Keeping a diary is much easier if you limit your writing to four minutes each day: two minutes spent writing a list of what you remember from the day before and then two minutes making a list of things you saw.

Her post included a video you can use to time the four minutes, but I didn’t. Also, I misremembered about the second list and wrote what I did, not what I saw. Still, I wrote. Yesterday:

  • I stood at the kitchen counter shelling fava beans onto a plate and listened to the radio.
  • I gave Simone some “mixed grill” wet food, and she was all excited about it and jumped up onto the counter before I could put the dish on the floor, but then she didn’t finish it.
  • I played a round of Farm Hustle, and watched Sherlock vids with Sang before bed.

Dress Shopping

The short version:

You guys, I bought a dress for my sister’s wedding next May! See photo below.

The long version:

Last fall I’d made a few forays into vintage, thrift, and department stores, but managed only to narrow down the list of styles that were likely to look good. (High necks and twirly skirts = good; sheaths and anything with darts that presume to know where my boobs are = bad.) Then I spent a day on Northwest 23rd Avenue, the fancy street in Portland that seemed to have all the dress boutiques I’d found on the internet, as well as high-end vintage. I came away from that with:

1. A seven-dollar “security dress” from Goodwill that met color requirements and was wearable, but had unfixable fit problems that I’d have to wear a wrap to cover. I bought it first thing in the morning to give me the courage to say no to anything else that wasn’t quite right.
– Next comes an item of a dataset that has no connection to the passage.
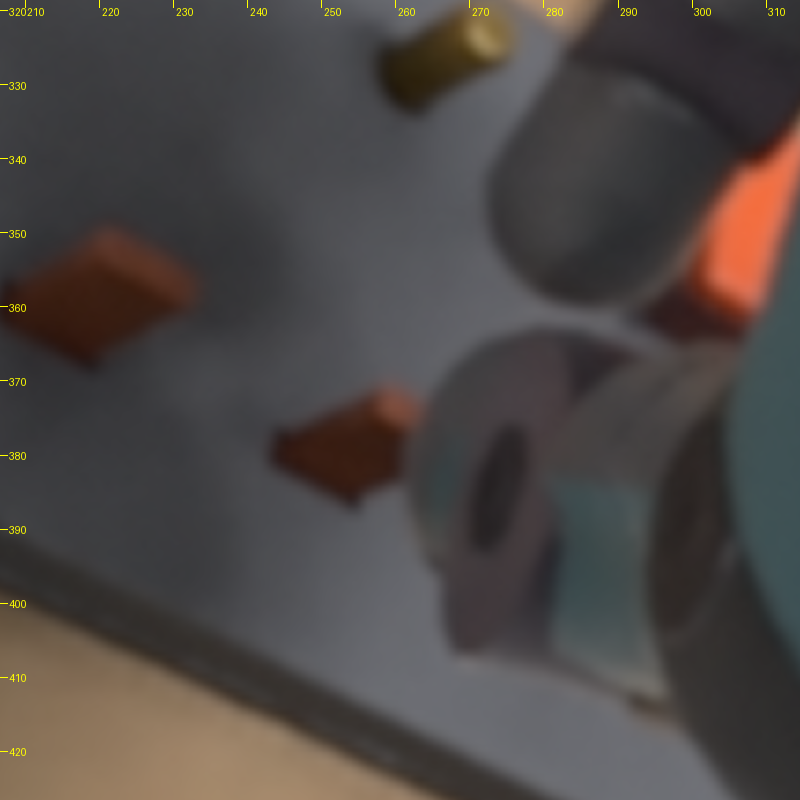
2. A business card with handwritten details about a dress I tried on and whose clone I could order if I gave the shop 16 weeks’ notice. It would be sewn from fair-trade silk from the mill in India they work with exclusively, would be handmade in Portland, and said to me in the mirror, “Hello, I am the Platonic ideal of the bridesmaid dress you and your relatives had in mind!” The fabric was so light that it was like slipping into a cocoon. For all that, I was not wholly in love with it (there was a tie in the front that looked great when the shop attendant tied it, but weird when I tried) and wasn’t sure I would wear it enough to earn out the daunting figure on the price tag.

3. A lovely pair of palazzo pants, the kind that look like a long skirt as long as one is standing still, in blue-purple-gray. An impulse buy, attributable partly to the hard work of the saleslady bringing me outfit after outfit to try on, and partly to my being pretty sure I’d wear them a lot no matter what. And it was always possible I’d find the stunning top that would overcome my qualms about showing up as The Lesbian In Pants.
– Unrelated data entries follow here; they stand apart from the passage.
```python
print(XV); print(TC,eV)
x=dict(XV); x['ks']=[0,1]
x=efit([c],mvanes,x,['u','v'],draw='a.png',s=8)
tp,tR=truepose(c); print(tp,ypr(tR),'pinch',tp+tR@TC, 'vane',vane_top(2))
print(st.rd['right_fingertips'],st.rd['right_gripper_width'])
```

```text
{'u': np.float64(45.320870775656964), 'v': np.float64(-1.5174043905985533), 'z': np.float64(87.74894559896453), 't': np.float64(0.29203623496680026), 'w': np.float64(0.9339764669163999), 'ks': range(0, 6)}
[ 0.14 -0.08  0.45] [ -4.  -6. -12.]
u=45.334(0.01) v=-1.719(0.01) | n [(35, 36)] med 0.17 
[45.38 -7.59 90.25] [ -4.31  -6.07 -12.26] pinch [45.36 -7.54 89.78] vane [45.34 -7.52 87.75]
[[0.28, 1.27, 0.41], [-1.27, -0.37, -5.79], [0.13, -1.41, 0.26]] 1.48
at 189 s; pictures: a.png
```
The next week, I tried a few places in Southeast. Most notable was a store by the Hawthorne Bridge that apparently specializes in pageants and proms. I went in with Sanguinity and Bookherd, and as Bookherd said, there was no place to stand. Big circular racks of big circular dresses all around, and the store was mobbed with high-school-age girls in groups and their mothers. I remember some squealing, but I might be making that up. I was told I needed an appointment to try anything on, booked, and dismissed. (Later I called and canceled my appointment, because as far as I could tell all the dresses there had sequins and sparklies and would be completely over the top for me. There was still someone there at 10 p.m. when I called. That place is intense.) Out on the sidewalk, we were all a little dazed, and decided to adjourn for pho.

Meanwhile, my mother-in-law had emailed me to suggest David’s Bridal, a chain that seems able to outfit a passel of bridesmaids in cute dresses at reasonable prices. Confident that I had begun to gain experience in both full-service shopping and the bridal-industrial complex, I headed to Clackamas with Sanguinity as soon as they opened on Saturday. Inside the front door was a desk, with someone there to hand me a form and assign me a shopping attendant. The form and the staff wanted to know about the bride, not about me. I kept saying things like, “Well, yes, that is her last name too, but she’s in Colorado and already has a dress.” The idea that a lone attendant would walk in hoping to buy one dress, for herself, seemed foreign to them.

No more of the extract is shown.